J’ai eu une discussion cette semaine avec un ami sur le sujet des expériences spirituelles dans le contexte d’autres religions. Mon ami vient de lire le témoignage d’un homme qui s’est converti à l’islam soufi parce qu’il a été convaincu d’avoir expérimenté Dieu à travers les pratiques soufies. La question qu’on s’est posée donc est comment nous les chrétiens devrions rendre compte de telles expériences. Voici quelques fruits de notre réflexion :
(1) Parfois on confond une expérience non-spirituelle avec une expérience véritablement spirituelle. Cela se passe même dans l’Église. On peut s’imaginer transporté par des anges alors que c’est simplement la musique qui fait vibrer notre nature charnelle.
(2) Les expériences, en générale, ne s’interprètent pas eux-mêmes. Quand on sent quelque chose ou on assiste à une scène qui semble dépasser le naturel, on va chercher une explication dans la compréhension que l’on a déjà du monde. Quand Paul guérit un boiteux à Lystre la foule les prend pour Zeus et Hermès, et à Malte quand Paul n’est pas blessé par le venin de la vipère, les gens concluent que lui-même est un dieu.
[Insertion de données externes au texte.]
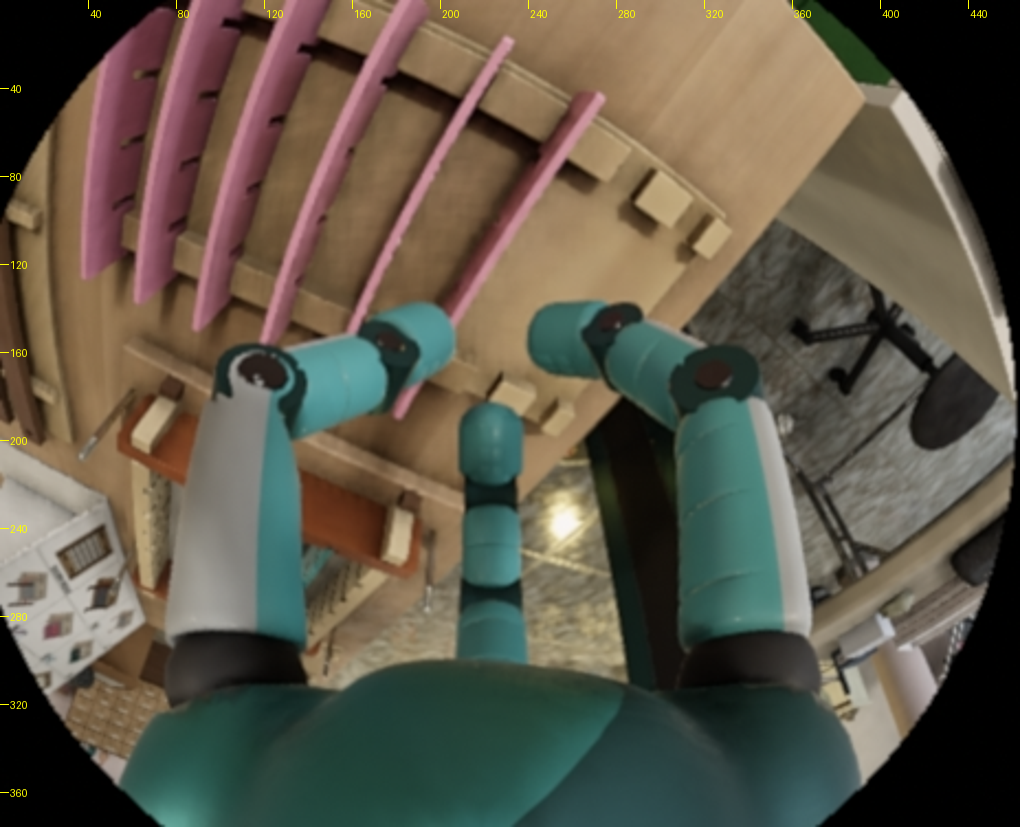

(3) Il y a des puissances spirituelles autre que Dieu qui ont pour but d’égarer les gens. En tant qu’occidentaux, je pense que c’est cet aspect que nous avons tendance à oublier. Nous avons hérité des « Lumières » une conception du monde qui est matérialiste et mécanique. Nous considérons que le monde fonctionne automatiquement selon les lois de la nature avec peut-être des rarissimes interventions de la part de Dieu. Ce n’est pas cela la conception du monde de la plupart des humains qui ont vécu sur cette terre, et ce n’est pas l’approche des auteurs de la Bible non plus. Si l’activité des être sur-naturels nous semble bizarre, ça s’explique peut-être par une stratégie des puissance ténébreuses comme imaginé par C.S. Lewis dans une lettre entre deux démons :
Je m'étonne que vous me demandiez s'il est essentiel de maintenir le patient dans l'ignorance de votre propre existence. Cette question, au moins pour la phase actuelle de la guerre, a été résolue pour nous par le Haut Commandement. Notre politique, pour le moment, est de nous cacher. Bien sûr, il n'en a pas toujours été ainsi. [...] Je ne pense pas que vous aurez beaucoup de difficultés à maintenir le patient dans l'ignorance. Le fait que les « diables » soient surtout des figures comiques dans l'imaginaire moderne vous aidera. Si le moindre soupçon de votre existence commence à naître dans son esprit, suggérez-lui l'image d'une chose en collants rouges et persuadez-le que, puisqu'il ne peut pas croire à cela (c'est une vieille méthode de manuel pour les confondre), il ne peut donc pas croire en vous1.
Les auteurs biblique parlent ouvertement de l’activité de démons et d’esprits mauvais, ce qui n’est pas toujours reconnu comme ce que c’est. La magie pratiqué par Simon le Magicien a été attribué à Dieu par les samaritains (Ac 8.9-12), et Satan lui-même se déguise en ange de lumière selon Paul (2 Co 11.14). Nous ne devons donc pas nous étonner s’il y a des expériences sur-naturelles en dehors du christianisme. C’est exactement ce qu’une vision du monde biblique prévoirait.
Ensuite, la question peut se poser comment il faut en parler. Ce n’est pas peut-être la meilleure approche de répondre automatiquement à toute affirmation d’une expérience surnaturelle avec : « C’était un démon ! » Pour ma part, je ne prétends pas savoir d’où vient le coran par exemple. Je me contente d’argumenter à partir du texte que nous avons que ce n’est pas une révélation de Dieu. Ainsi on reste sur un terrain objectif où on peut avoir une vraie discussion.
Lewis, C. S. The Screwtape Letters. New York: HarperCollins Publishers, 2010, p. 31.